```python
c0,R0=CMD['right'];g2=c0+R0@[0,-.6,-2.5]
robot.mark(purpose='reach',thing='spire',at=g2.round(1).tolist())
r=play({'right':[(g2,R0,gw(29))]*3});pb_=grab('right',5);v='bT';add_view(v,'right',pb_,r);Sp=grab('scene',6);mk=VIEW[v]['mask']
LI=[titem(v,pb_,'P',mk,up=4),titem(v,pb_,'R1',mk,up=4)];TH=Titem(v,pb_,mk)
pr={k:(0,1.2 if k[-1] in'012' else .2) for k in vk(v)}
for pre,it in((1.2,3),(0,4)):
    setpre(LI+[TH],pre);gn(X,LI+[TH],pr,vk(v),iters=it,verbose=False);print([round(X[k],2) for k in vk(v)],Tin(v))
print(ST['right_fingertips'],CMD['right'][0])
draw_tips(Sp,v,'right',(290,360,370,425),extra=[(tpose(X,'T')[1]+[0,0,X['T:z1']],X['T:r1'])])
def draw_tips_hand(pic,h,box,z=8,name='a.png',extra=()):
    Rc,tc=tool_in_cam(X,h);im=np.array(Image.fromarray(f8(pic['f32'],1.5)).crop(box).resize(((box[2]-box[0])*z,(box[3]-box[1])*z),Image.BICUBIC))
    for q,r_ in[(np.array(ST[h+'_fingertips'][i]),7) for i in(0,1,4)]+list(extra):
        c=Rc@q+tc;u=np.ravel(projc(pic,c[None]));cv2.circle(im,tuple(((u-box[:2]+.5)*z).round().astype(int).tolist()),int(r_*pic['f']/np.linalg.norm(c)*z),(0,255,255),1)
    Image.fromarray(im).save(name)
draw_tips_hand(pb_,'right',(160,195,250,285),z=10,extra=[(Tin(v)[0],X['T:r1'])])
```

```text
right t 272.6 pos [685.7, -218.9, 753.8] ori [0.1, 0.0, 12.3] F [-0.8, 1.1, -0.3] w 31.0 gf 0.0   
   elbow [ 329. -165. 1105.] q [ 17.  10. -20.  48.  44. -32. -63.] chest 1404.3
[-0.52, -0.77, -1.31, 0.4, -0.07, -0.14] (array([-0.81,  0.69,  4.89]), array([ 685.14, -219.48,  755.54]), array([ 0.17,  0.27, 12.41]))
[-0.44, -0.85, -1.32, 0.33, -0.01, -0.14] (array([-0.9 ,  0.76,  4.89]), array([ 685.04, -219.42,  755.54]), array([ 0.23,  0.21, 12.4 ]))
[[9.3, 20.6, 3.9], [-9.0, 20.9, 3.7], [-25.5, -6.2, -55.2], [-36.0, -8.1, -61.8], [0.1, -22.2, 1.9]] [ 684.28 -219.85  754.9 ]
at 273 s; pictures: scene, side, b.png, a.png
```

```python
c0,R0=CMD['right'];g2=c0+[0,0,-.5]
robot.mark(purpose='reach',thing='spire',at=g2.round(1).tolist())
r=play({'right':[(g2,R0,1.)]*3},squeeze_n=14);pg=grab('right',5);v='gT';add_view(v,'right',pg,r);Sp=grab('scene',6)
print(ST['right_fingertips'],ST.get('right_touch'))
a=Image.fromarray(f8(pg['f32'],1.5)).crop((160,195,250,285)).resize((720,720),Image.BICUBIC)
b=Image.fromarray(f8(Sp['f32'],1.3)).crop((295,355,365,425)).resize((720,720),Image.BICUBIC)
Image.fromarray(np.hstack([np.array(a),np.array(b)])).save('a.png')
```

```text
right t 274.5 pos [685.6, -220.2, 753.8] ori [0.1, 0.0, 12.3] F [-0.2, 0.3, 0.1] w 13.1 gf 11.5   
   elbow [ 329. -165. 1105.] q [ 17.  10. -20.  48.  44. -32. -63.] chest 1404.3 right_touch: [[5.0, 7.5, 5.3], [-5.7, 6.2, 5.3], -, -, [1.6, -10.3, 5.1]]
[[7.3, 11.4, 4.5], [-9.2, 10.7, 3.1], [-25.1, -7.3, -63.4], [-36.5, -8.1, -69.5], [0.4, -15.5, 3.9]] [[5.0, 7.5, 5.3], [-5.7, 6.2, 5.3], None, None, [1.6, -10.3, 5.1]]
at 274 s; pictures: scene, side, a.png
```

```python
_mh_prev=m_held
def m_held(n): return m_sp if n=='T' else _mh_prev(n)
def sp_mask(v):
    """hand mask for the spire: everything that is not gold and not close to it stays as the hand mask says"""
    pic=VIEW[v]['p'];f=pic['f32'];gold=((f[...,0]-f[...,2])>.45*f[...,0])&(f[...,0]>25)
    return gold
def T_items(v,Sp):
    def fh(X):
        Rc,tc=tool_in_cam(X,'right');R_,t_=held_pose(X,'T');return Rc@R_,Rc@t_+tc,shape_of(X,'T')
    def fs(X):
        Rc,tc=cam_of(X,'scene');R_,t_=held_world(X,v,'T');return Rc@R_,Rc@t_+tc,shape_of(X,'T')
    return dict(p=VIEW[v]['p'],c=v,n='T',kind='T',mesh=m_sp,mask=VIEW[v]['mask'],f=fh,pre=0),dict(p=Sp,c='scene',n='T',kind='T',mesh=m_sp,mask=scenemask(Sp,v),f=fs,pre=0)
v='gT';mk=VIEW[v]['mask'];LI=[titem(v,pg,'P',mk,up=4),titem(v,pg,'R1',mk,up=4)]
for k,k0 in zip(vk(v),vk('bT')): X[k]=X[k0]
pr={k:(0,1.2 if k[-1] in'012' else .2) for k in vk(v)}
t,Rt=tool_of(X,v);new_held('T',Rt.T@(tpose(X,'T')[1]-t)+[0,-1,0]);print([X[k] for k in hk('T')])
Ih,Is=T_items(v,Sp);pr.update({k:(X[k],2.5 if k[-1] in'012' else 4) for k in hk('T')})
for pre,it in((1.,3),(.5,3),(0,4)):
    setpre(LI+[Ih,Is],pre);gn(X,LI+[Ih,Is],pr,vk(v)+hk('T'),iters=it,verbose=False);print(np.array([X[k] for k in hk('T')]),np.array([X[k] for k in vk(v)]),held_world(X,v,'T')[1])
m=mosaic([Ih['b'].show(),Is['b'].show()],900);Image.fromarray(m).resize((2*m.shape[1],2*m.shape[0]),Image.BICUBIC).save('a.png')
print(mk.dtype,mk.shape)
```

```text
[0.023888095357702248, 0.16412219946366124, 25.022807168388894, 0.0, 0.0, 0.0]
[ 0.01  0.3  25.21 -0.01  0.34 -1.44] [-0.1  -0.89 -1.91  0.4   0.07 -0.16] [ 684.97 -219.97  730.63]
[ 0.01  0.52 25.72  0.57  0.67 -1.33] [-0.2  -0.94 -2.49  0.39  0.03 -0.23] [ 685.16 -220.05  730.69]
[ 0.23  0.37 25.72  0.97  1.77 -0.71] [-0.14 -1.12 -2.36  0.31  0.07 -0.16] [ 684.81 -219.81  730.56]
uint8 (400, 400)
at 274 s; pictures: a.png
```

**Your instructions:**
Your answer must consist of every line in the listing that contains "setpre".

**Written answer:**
    setpre(LI+[TH],pre);gn(X,LI+[TH],pr,vk(v),iters=it,verbose=False);print([round(X[k],2) for k in vk(v)],Tin(v))
    setpre(LI+[Ih,Is],pre);gn(X,LI+[Ih,Is],pr,vk(v)+hk('T'),iters=it,verbose=False);print(np.array([X[k] for k in hk('T')]),np.array([X[k] for k in vk(v)]),held_world(X,v,'T')[1])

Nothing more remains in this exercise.